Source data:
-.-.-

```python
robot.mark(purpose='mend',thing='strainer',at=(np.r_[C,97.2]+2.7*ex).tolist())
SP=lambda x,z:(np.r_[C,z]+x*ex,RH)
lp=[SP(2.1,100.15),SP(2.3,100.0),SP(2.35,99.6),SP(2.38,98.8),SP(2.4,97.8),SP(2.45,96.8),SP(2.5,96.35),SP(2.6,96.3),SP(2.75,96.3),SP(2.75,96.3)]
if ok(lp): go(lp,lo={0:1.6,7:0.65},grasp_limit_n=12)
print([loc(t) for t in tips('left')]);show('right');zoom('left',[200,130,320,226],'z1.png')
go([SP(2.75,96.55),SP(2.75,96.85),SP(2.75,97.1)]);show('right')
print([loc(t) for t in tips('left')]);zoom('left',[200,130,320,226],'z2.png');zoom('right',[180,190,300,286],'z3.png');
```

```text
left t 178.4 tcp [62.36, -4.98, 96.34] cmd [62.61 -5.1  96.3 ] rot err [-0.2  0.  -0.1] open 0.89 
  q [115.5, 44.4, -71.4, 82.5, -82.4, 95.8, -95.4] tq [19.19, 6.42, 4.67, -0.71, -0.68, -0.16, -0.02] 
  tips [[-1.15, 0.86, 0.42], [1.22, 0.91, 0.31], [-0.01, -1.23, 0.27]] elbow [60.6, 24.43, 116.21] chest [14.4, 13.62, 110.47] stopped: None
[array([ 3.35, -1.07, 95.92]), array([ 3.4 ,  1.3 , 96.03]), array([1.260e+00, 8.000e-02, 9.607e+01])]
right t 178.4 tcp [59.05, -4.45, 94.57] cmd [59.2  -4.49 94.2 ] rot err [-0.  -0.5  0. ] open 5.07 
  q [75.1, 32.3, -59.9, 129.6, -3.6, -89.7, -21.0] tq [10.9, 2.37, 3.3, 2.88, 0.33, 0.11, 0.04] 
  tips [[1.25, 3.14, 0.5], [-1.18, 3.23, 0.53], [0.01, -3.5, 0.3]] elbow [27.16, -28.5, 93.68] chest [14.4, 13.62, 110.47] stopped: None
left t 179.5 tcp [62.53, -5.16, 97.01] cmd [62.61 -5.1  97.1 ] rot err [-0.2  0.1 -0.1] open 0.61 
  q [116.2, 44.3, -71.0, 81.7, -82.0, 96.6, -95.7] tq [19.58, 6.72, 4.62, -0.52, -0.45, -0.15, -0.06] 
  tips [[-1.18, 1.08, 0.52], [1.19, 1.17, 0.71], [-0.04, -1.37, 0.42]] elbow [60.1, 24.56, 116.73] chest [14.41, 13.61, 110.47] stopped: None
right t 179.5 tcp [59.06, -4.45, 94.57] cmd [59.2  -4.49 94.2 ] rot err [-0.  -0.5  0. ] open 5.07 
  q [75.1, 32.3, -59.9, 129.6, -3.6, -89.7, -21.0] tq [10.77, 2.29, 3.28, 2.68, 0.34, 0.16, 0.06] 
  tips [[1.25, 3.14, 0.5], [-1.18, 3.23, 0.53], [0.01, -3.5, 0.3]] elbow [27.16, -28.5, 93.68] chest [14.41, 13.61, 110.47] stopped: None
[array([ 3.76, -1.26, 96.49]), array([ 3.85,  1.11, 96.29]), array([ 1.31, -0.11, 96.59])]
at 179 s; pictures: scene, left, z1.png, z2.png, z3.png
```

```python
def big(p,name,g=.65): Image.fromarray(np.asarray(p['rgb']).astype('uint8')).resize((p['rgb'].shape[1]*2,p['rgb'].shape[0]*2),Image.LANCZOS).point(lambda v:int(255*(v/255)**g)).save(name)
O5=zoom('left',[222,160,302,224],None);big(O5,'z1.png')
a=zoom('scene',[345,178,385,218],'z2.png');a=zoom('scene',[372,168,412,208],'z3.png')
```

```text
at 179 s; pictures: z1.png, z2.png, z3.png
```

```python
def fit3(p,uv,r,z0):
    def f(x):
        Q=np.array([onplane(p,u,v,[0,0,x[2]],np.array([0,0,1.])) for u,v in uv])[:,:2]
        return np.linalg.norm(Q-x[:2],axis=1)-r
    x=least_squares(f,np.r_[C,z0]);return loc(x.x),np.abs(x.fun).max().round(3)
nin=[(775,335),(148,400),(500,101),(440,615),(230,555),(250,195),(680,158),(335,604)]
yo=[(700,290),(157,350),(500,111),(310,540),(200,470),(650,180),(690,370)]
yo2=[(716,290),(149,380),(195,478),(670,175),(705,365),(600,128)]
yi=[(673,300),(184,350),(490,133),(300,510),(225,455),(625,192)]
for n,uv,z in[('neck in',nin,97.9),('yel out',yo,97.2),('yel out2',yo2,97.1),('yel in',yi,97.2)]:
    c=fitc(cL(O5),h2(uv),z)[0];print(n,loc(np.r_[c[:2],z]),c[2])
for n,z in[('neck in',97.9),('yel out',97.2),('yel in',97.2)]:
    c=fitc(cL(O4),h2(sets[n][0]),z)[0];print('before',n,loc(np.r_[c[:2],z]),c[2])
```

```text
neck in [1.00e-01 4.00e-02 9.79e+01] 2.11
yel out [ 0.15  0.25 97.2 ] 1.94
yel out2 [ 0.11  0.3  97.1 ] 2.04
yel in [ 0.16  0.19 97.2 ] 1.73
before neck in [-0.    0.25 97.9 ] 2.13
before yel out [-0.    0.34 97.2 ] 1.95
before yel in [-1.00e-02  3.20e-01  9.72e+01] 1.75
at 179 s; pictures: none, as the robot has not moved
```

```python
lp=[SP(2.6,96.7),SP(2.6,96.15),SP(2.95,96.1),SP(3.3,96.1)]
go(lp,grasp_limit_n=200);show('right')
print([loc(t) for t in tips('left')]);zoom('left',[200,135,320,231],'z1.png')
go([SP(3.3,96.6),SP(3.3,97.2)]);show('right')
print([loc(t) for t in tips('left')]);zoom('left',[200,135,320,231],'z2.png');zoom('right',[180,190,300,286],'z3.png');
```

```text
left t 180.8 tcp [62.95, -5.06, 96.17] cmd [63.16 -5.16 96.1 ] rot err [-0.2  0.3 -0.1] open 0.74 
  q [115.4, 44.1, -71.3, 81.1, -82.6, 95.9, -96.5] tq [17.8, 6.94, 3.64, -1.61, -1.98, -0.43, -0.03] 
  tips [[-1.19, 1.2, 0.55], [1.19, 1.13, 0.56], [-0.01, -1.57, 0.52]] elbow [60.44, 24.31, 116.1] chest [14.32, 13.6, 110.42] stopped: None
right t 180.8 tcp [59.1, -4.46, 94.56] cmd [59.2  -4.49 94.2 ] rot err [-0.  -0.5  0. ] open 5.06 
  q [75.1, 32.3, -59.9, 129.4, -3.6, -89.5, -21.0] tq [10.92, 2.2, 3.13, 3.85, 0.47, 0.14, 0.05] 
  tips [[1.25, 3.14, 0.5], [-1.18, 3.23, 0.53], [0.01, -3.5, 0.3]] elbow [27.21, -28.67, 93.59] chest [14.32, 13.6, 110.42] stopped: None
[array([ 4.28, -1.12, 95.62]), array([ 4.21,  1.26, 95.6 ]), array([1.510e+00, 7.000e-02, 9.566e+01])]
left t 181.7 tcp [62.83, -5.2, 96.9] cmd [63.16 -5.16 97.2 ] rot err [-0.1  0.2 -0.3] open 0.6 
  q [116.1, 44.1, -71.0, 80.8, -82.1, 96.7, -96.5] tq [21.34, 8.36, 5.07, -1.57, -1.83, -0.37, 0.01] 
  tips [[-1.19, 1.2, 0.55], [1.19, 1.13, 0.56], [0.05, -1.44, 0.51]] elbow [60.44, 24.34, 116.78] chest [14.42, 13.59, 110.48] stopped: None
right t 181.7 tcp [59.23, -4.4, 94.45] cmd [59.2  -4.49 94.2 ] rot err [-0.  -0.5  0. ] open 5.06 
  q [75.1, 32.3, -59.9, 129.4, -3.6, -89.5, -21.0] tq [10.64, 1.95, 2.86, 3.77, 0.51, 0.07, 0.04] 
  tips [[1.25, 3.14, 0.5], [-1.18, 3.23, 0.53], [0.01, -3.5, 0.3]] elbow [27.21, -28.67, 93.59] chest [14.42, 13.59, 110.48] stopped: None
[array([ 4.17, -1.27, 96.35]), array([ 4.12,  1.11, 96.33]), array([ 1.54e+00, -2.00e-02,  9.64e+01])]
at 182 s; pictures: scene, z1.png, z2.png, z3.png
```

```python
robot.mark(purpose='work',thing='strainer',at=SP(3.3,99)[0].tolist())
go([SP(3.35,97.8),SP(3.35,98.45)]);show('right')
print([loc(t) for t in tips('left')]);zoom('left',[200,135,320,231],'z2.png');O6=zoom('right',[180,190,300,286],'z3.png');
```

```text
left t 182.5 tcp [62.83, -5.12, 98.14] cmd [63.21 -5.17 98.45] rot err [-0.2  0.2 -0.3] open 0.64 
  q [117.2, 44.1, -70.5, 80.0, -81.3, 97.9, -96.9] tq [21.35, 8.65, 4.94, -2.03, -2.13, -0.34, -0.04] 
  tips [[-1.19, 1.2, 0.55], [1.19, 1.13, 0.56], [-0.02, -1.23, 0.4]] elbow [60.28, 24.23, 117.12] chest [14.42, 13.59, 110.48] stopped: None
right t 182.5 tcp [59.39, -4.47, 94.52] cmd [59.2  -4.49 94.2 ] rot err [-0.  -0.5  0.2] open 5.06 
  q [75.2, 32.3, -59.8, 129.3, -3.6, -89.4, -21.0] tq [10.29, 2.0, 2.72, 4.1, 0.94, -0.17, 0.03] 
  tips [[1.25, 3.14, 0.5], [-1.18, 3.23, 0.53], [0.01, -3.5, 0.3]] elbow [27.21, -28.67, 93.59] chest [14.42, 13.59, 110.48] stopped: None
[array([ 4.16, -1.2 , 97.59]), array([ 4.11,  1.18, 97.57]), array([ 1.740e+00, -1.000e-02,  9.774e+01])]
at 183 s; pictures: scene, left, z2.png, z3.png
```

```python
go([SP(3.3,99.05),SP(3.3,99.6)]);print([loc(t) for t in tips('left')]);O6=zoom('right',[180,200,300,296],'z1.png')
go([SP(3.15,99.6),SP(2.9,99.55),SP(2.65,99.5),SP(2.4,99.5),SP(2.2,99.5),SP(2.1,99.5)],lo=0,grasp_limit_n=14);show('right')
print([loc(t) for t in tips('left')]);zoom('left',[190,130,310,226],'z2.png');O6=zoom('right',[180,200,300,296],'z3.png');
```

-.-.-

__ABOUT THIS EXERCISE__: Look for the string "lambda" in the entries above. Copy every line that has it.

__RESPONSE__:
SP=lambda x,z:(np.r_[C,z]+x*ex,RH)
def big(p,name,g=.65): Image.fromarray(np.asarray(p['rgb']).astype('uint8')).resize((p['rgb'].shape[1]*2,p['rgb'].shape[0]*2),Image.LANCZOS).point(lambda v:int(255*(v/255)**g)).save(name)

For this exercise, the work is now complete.